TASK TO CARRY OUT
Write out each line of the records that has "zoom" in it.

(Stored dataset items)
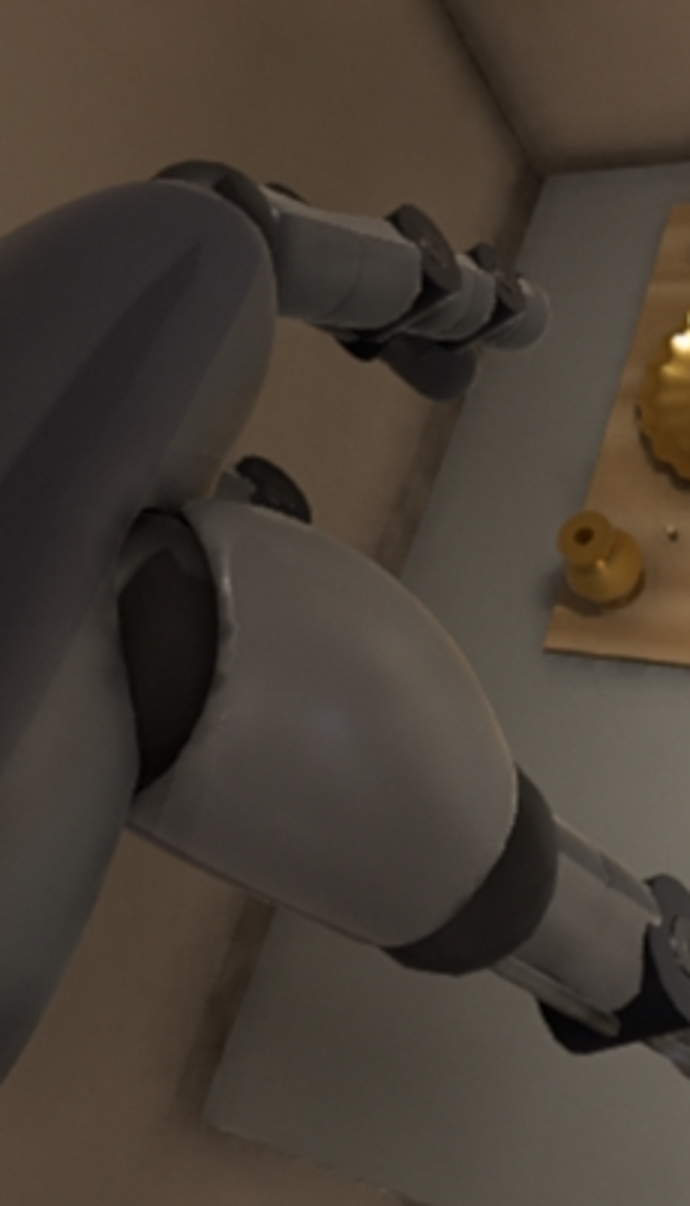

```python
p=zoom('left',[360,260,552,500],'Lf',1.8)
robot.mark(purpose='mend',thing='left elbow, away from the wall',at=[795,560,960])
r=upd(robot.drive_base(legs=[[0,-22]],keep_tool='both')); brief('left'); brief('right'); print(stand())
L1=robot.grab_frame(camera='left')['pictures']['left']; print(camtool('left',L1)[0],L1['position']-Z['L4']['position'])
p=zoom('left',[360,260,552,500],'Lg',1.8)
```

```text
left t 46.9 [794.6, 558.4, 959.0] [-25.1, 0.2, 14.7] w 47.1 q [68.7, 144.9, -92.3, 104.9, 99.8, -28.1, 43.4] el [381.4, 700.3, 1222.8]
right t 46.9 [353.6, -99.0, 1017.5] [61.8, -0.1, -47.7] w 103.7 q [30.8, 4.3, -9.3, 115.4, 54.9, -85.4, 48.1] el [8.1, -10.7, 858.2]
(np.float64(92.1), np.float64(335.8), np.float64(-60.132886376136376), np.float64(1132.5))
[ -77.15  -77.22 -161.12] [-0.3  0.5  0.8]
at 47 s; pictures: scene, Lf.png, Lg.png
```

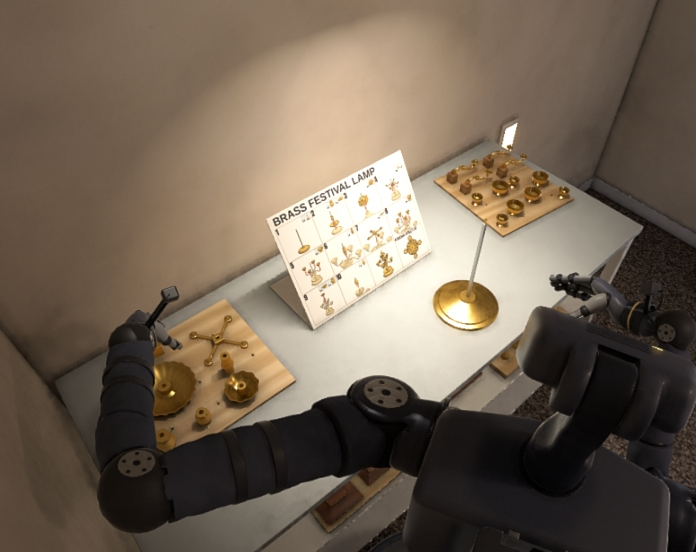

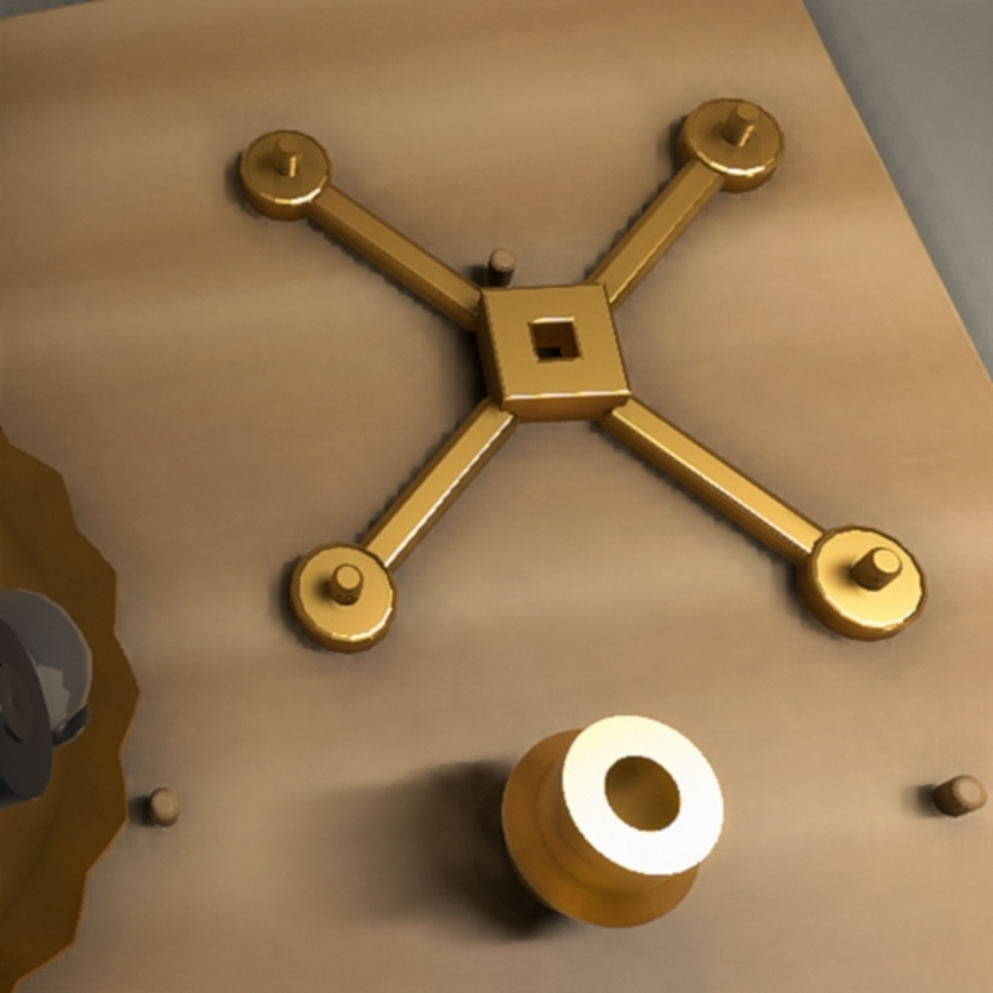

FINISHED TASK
p=zoom('left',[360,260,552,500],'Lf',1.8)
p=zoom('left',[360,260,552,500],'Lg',1.8)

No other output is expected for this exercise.